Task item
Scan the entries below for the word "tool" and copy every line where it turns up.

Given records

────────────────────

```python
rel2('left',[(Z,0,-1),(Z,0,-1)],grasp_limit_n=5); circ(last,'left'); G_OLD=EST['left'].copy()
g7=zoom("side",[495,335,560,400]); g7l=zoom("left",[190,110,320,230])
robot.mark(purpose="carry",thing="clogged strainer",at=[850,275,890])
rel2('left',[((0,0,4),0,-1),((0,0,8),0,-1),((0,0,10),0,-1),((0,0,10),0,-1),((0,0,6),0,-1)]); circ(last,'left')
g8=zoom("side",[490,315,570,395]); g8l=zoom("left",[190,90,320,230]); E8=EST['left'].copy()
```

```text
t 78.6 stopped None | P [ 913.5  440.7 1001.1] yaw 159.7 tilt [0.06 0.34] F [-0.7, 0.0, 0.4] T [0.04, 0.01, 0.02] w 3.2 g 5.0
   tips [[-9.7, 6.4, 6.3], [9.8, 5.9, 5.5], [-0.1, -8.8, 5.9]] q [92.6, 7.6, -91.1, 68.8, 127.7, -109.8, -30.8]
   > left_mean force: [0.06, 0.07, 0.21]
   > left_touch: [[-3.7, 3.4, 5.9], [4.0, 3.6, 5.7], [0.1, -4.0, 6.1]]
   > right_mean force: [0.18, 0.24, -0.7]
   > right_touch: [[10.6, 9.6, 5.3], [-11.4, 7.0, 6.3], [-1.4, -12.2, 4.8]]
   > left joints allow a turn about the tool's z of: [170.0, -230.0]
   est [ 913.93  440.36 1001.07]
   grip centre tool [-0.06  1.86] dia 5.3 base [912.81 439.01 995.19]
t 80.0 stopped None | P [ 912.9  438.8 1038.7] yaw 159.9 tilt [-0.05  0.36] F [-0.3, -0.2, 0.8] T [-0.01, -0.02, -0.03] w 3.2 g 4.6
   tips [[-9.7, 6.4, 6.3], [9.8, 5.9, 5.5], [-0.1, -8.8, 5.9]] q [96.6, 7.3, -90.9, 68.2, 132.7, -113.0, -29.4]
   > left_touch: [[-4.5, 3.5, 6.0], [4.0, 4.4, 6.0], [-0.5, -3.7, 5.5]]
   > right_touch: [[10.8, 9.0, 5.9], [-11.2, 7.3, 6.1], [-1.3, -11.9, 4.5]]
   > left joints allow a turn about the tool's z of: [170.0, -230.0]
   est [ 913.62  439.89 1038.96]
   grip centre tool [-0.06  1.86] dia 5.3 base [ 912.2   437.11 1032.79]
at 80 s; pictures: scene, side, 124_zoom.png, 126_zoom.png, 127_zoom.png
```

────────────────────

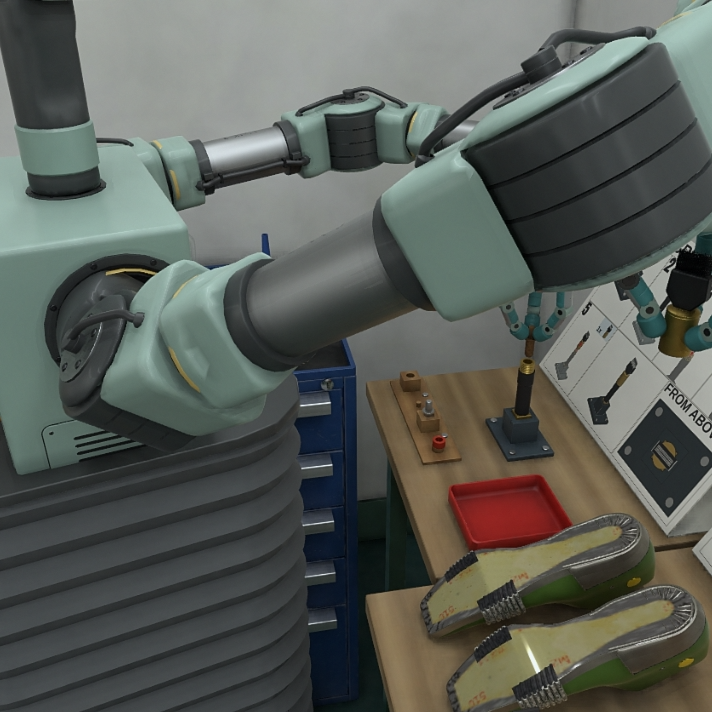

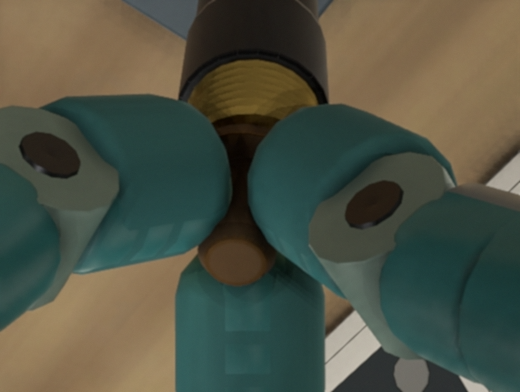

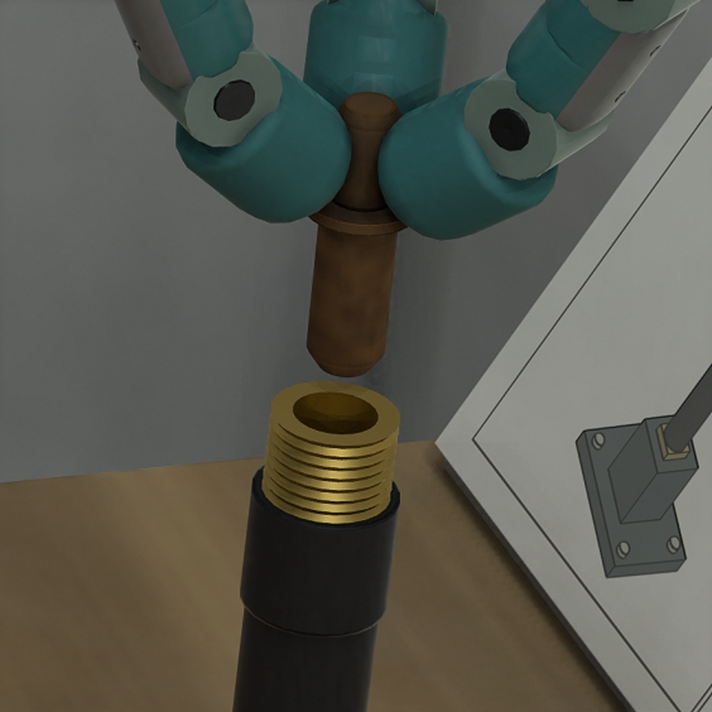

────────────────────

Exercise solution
   > left joints allow a turn about the tool's z of: [170.0, -230.0]
   grip centre tool [-0.06  1.86] dia 5.3 base [912.81 439.01 995.19]
   > left joints allow a turn about the tool's z of: [170.0, -230.0]
   grip centre tool [-0.06  1.86] dia 5.3 base [ 912.2   437.11 1032.79]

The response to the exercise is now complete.